An “ideal” OIPN agent should act as a multitarget agent to increase its neuropathy protective efficacy while not reducing the antitumor efficacy of the chemotherapy. Although there are some promising potential therapies for OIPN prevention and treatment, the need for improving the translation efficiency remains urgent. We need to draw lessons from previous failures in order to translate promising potential compounds into preclinical studies and early-phase clinical trials to expand clinical benefit. Moreover, the clinical trials also require design improvements, and careful attention should be paid to the clinical course and assessment methods of OIPN to gain useful and reliable information for prevention or treatment of severe side effects of OHP administration. Both the clinical evidence and preclinical studies need to include a critical appraisal of the quality and risk of bias. Issues such as blinding, prospectively defining the primary outcome measures, and proper sample size calculations should be considered [210]. Finally, identifying reliable biomarkers that can predict the OIPN clinical course will improve the clinical OIPN research toolkit. The relevance of the OIPN model to the clinical syndrome is also important, e.g., the behavioral assessment of spontaneous pain obtained by studying gender-specific rodents [211]. The prevention and treatment of OIPN remains an unmet and emergent clinical need. Further, to achieve effective and reliable results, high-quality research is mandatory.

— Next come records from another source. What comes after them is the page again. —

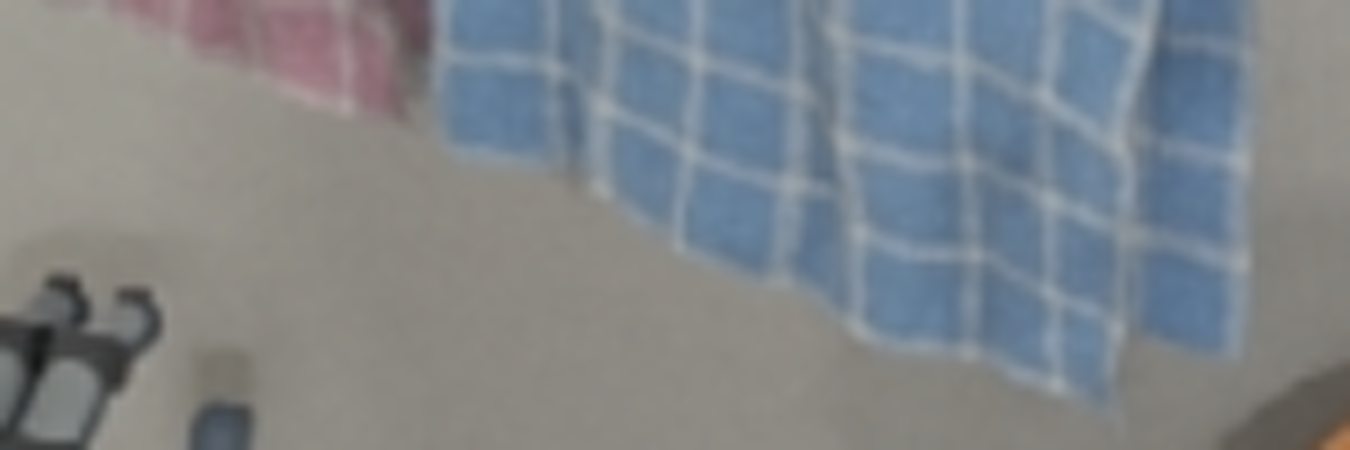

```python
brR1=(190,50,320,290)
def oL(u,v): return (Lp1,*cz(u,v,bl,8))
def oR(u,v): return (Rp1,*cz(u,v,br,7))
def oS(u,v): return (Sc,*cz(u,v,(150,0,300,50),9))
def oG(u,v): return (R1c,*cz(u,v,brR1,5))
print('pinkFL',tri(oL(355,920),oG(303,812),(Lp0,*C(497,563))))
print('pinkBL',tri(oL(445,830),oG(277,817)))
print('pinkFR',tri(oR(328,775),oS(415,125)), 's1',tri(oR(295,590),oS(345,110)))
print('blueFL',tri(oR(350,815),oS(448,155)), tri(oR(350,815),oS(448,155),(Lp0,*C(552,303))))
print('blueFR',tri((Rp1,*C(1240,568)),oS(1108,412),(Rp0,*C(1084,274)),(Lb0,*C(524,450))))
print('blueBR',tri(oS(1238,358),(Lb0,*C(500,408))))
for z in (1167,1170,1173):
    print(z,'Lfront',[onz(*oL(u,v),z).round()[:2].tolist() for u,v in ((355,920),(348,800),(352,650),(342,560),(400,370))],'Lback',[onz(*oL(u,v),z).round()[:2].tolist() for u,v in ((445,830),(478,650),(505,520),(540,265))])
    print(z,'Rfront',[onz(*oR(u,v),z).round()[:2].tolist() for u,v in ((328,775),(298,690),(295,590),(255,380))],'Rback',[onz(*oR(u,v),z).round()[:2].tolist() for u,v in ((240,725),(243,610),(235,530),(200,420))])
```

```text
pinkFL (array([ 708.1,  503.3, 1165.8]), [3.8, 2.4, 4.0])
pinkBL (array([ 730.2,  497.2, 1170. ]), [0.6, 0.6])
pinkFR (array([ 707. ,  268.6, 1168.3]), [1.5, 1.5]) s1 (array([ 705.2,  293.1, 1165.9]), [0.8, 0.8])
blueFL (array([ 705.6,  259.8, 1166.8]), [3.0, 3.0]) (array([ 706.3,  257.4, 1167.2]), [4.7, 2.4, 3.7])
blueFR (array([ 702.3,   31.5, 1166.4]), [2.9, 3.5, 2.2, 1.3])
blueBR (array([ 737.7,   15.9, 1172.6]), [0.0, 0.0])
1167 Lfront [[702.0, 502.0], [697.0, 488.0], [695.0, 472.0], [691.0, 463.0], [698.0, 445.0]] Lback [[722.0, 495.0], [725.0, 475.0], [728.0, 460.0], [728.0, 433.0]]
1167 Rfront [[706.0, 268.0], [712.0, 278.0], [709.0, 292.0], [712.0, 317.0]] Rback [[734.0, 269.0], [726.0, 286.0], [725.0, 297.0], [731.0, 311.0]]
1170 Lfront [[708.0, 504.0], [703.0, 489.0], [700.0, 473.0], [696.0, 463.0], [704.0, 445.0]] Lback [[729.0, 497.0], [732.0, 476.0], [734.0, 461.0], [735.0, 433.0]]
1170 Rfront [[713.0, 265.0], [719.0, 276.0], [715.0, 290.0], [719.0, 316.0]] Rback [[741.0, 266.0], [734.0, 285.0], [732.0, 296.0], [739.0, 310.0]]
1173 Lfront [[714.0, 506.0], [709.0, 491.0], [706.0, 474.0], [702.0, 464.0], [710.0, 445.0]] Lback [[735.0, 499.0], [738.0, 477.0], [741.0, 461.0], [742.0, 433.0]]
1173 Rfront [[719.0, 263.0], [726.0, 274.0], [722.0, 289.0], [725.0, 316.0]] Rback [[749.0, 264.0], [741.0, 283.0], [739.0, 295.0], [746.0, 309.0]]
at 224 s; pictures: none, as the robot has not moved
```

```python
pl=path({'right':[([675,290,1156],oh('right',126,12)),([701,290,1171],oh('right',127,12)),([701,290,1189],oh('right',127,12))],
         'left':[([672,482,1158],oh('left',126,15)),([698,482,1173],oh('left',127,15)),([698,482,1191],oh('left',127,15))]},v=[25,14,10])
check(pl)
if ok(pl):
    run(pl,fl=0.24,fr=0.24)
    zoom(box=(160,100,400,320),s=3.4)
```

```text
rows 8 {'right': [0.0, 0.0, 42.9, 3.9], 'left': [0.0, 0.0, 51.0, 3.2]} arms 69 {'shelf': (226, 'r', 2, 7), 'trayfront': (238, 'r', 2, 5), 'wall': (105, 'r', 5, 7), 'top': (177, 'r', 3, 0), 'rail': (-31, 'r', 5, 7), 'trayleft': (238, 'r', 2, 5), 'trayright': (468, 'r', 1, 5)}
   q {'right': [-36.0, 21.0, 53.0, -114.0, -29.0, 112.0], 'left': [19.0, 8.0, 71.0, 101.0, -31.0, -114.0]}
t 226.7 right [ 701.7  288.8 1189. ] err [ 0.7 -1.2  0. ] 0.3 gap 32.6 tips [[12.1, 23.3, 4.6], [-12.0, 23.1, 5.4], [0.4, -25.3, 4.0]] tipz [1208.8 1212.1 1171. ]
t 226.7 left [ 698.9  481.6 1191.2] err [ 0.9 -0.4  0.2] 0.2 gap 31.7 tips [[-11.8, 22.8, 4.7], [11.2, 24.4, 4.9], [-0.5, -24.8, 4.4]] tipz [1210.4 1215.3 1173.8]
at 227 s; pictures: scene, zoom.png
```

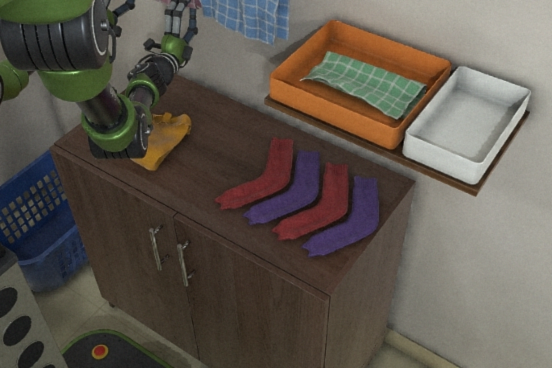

In conclusion, OHP is a commonly used effective chemotherapy drug for digestive system tumors. Neuropathy is the most common side effect and exhibits dose-limiting and life quality affecting characteristics. The OIPN problem demands strong translational approaches to achieve successful clinical application. Well-designed preclinical studies are needed, reflecting the clinical situation and careful considerations of the clinical trials design. Working together to standardize assessment techniques and ensuring that those that are used are validated robustly is important. The potential OIPN mechanisms are abundant and thus offer promising targets for novel therapies. A holistic approach is required, beyond traditionally predominant pharmacological interventions, and needs consideration of mechanistically driven nonpharmacological interventions. Although OIPN is a challenge not to be underestimated, collaboration both between countries and disciplines will be the key to success, with many potential barriers and rewards.